10. The method of claim 1, where the process is carried out using an automated synthesizer apparatus.

11. The method of claim 10, where the automated synthesizer apparatus comprises a disposable cassette which comprises the reaction vessel and means for carrying out the transfer and mixing of step (iv) plus means for carrying out the manipulations of step (v) and optional additional process(es) of step (vi).

12. The method of claim 1, which further comprises a reservoir sterile solution of 99Mo-molybdate wherein the 99mTc-pertechnetate precursor of step (i) is provided by in situ radioactive decay of said 99Mo to 99mTc, and said 99mTc-pertechnetate is separated from the 99Mo-molybdate as part of the same automated process under microprocessor control.

13. A disposable cassette suitable for use in the method of claim 1, which comprises the reaction vessel and means for carrying out the transfer and mixing of step (iv) plus means for carrying out the manipulations of step (v) and means for carrying out the optional additional process(es) of step (vi).

14. The cassette of claim 13, which further comprises a supply of the reductant provision of a supply of a reductant capable of reducing technetium from the Tc(VII) oxidation state to a lower technetium oxidation state.

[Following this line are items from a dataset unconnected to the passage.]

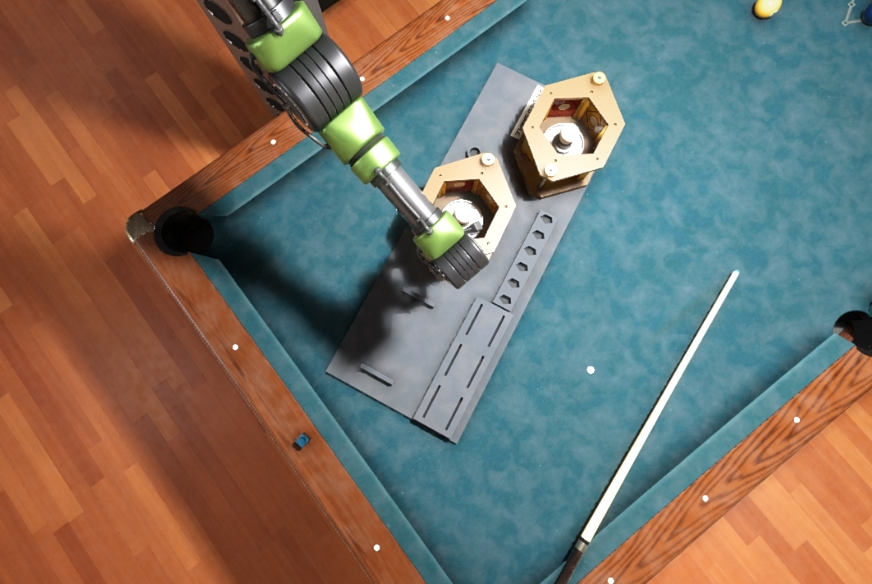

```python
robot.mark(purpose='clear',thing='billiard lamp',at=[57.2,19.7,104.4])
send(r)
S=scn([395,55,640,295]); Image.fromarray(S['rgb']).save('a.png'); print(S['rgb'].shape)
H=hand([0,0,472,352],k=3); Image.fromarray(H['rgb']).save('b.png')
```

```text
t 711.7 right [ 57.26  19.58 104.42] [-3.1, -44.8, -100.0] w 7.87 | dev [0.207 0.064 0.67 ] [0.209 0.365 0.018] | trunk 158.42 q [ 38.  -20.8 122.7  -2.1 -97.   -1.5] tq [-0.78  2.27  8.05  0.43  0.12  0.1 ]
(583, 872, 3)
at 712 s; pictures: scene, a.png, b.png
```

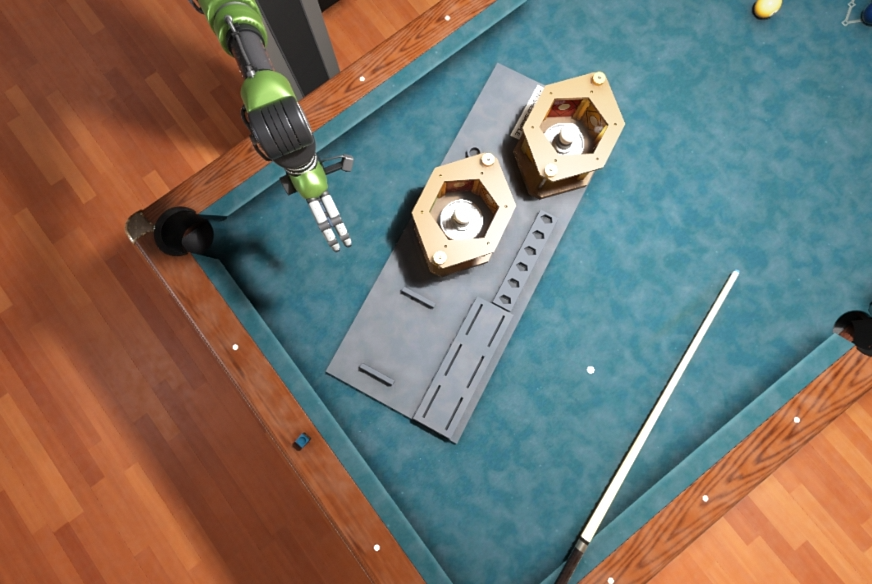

15. The cassette of claim 13, which further comprises a supply of the ligand wherein a supply of a non-radioactive ligand forms a metal complex with 99mTc.

16. The cassette of claim 15, where the ligand is supplied in a kit containing a lyophilised ligand.

17. The cassette of claim 13, which further comprises a supply of either 99mTc-pertechnetate precursor or 99Mo-molybdate.

18. The cassette of claim 13, where the cassette components, reductant and ligand are in sterile, apyrogenic form.

19-25. (canceled)

26. A sterilised supply of 99Mo-molybdate in a container suitable for pharmaceutical use.

27. The sterilised supply of claim 26, where the 99Mo-molybdate is in a biocompatible carrier medium.

28. The sterilised supply of claim 26, where the 99Mo-molybdate is in solid form.